Anesthesiology Digest – March 2023

March 23, 2023

Anesthesiology Digest: News from March 2023.
CMS Resumes IDR Payment Determinations Under No Surprises Act

By Jacqueline LaPointe | March 21, 2023

CMS has instructed certified independent dispute resolution (IDR) entities to resume payment determinations for disputes involving items or services furnished on or after Oct. 25, 2022, according to the American Hospital Association (AHA). Payment determinations for the disputes were paused earlier this year after a court rule against the federal agency.

A Texas judge ruled on Feb. 6, 2023, that a revised IDR process skews arbitration results in favor of payers, which violated Congress’ intent for the No Surprises Act. In the ruling, the judge vacated the regulations nationwide.

CMS stopped all payment determinations under the IDR process following the Texas court’s decision. Late last month, certified IDR entities could make payment determinations for disputes involving out-of-network items and services before Oct. 25, 2022, using the standards from October 2021 interim final rules.

This month, CMS dropped additional guidance for payment determinations made on or after Feb. 6, 2023, for items and services furnished on or after Oct. 25, 2022, for plan years beginning on or after Jan. 1, 2022.

The AHA also said CMS announced that starting Mar. 17, 2023, disputing parties will start getting most of their payment determination notices from the IDR portal, specifically from auto-reply-federalidrquestions@cms.hhs.gov.

Professors in a new Health Affairs Forefront blog post say that it remains unclear how the Texas judge’s decision to vacate the IDR regulation will be appealed or what comes next for the process.

“[I]t obviously represents a wild card that could change the IDR balance of power in the direction of providers at the expense of insurers,” wrote research professors Jack Hoadley, PhD, and Kevin Lucia, JD, MHP, from the Center on Health Insurance Reforms at Georgetown University’s McCourt School of Public Policy.

Meanwhile, the IDR process is currently facing a backlog. The federal government expected about 22,000 IDR cases for all of 2022, per the interim final rule establishing the process. By the end of September, payers and providers had filed 90,078 cases. A December update notice reported 164,000 cases filed as of Dec. 5, 2022.

The high volume of disputes submitted to the IDR process — even though upwards of 40 percent of disputes are deemed ineligible — could signal provider frustration over payments they receive from payers for out-of-network claims, Hoadley and Lucia state. A recent survey of medical group leaders found that the No Surprises Act is a top source of provider regulatory burden, trailing prior authorizations.

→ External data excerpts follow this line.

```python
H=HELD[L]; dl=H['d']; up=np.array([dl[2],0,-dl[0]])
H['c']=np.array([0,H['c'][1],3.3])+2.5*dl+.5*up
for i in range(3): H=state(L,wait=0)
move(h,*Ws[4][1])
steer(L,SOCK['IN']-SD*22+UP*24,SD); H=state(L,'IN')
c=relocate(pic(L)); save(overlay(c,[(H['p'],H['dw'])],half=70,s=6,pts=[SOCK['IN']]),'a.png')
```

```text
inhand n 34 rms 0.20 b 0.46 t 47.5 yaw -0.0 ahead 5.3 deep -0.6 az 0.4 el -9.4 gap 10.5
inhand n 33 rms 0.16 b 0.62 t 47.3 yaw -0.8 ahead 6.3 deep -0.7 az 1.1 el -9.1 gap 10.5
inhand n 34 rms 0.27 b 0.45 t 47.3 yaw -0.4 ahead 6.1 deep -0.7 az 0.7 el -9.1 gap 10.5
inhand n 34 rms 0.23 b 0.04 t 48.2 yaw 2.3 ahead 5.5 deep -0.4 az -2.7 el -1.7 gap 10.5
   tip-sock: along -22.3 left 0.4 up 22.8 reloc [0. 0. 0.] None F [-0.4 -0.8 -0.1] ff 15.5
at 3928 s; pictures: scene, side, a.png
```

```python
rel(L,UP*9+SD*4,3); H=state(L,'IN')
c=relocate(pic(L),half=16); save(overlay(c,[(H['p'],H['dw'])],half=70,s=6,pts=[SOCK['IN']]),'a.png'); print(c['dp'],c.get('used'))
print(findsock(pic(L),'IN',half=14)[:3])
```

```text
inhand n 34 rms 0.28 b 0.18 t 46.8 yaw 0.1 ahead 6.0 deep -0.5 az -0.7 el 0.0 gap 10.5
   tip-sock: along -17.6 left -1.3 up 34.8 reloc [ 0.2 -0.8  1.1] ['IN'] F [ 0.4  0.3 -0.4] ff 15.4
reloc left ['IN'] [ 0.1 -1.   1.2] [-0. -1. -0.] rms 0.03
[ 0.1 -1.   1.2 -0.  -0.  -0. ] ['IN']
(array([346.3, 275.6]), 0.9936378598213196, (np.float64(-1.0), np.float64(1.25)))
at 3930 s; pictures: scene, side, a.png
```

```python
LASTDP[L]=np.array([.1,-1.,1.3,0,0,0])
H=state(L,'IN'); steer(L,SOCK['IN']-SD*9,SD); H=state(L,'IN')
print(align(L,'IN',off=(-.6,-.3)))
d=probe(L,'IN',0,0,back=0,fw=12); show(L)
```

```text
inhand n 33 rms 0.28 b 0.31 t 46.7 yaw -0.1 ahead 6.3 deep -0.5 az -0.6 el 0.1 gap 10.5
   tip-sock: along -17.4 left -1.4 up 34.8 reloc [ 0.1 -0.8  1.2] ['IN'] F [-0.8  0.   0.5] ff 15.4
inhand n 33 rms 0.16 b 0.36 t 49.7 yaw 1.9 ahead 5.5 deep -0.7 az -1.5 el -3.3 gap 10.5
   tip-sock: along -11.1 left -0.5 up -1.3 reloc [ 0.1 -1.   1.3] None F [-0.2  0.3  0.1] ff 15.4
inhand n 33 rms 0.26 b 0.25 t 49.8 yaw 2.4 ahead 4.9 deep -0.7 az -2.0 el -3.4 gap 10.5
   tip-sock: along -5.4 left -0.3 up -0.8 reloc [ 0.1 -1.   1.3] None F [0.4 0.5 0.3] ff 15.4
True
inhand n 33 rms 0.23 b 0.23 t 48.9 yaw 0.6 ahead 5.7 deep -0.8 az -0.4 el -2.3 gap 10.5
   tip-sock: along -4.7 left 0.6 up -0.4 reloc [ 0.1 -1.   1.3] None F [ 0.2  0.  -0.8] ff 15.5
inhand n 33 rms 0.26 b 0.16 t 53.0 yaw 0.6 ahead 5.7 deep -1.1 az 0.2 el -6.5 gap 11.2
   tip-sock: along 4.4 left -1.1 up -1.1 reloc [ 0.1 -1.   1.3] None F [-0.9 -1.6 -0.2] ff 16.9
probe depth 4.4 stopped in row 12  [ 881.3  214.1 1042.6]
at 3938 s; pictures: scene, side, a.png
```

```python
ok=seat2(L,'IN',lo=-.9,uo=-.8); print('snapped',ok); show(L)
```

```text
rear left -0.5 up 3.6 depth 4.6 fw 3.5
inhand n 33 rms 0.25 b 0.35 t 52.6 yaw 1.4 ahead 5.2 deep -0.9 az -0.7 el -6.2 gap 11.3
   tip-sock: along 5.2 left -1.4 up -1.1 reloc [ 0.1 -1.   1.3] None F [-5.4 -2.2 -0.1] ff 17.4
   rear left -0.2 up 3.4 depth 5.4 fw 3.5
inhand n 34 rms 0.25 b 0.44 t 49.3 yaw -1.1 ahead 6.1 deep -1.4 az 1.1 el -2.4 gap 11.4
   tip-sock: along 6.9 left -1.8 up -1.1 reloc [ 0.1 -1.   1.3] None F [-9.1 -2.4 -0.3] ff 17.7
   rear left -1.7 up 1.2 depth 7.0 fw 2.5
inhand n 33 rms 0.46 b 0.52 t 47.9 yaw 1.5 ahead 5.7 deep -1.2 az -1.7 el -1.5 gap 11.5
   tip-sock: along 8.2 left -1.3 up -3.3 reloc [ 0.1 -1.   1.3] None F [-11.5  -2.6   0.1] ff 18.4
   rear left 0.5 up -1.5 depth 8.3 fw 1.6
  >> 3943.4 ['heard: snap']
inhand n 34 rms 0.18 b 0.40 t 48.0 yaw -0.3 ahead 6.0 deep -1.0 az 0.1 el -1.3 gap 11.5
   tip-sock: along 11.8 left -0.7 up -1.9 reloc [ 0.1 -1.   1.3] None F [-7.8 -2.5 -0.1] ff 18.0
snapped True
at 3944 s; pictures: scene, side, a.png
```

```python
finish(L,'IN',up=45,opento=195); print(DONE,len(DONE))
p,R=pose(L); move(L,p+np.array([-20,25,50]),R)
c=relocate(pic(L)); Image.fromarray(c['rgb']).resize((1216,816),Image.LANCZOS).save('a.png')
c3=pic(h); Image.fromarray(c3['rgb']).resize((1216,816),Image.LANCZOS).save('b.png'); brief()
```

To read more, go to Revcycle Intelligence.

 

MedPAC Recommended Physician Payment Update

March 21, 2023

The Medicare Payment Advisory Commission (MedPAC) has released its March 2023 reportto Congress on various Medicare Payment Policies. MedPAC analysis found that the current physician payment rate to be inadequate; therefore, it recommended a 1.45% physician payment update for 2024.

MedPAC has recognized that physician pay has not kept up with the cost of practicing medicine. According MedPAC, this update is to come from an update to the Medicare base payment rate by 50 percent of the Medicare Economic Index (MEI).  While still insufficient, the recommended update represents the first time in 26 years that MedPAC has recommended a positive update.

The annual report includes MedPAC’s analyses of payment adequacy in traditional fee-for-service (FFS) Medicare and Medicare Advantage (MA) and the prescription drug benefit (Part D).

The report states that Medicare spending is projected to double in the next 10 years due to increase in the number of beneficiaries and increase in the volume and intensity of services delivered per beneficiary. MedPAC expects Medicare spending to grow 4.7% faster than inflation even though the Medicare prices are growing slower than inflation. 

MedPAC found that allowed charges per beneficiary fell by 7.3% for anesthesia services between 2019 and 2021.  During the same time, the allowed changes for Evaluation and Management (E&M) services increased by 6.1%. 

MedPAC also reported that the Medicare Advantage program will cost 6% more per beneficiary compared with traditional Fee for Service (FFS) program. Currently, Medicare Advantage accounts for 41% of Medicare spending and FFS accounts for 48% of Medicare spending.

To read more, go to ASA’s website.

 

AMA Commends MedPAC for Move to Recognize Costs of Practicing Medicine

March 15, 2023

For the first time, the Medicare Payment Advisory Commission (MedPAC) today called for a physician payment update tied to the Medicare Economic Index (MEI). The American Medical Association (AMA) has long championed this move and appreciates MedPAC’s acknowledgement that the current Medicare physician payment system is inadequate—a critical first step toward the larger, necessary work of reforming Medicare to make it more rational and serve patients better.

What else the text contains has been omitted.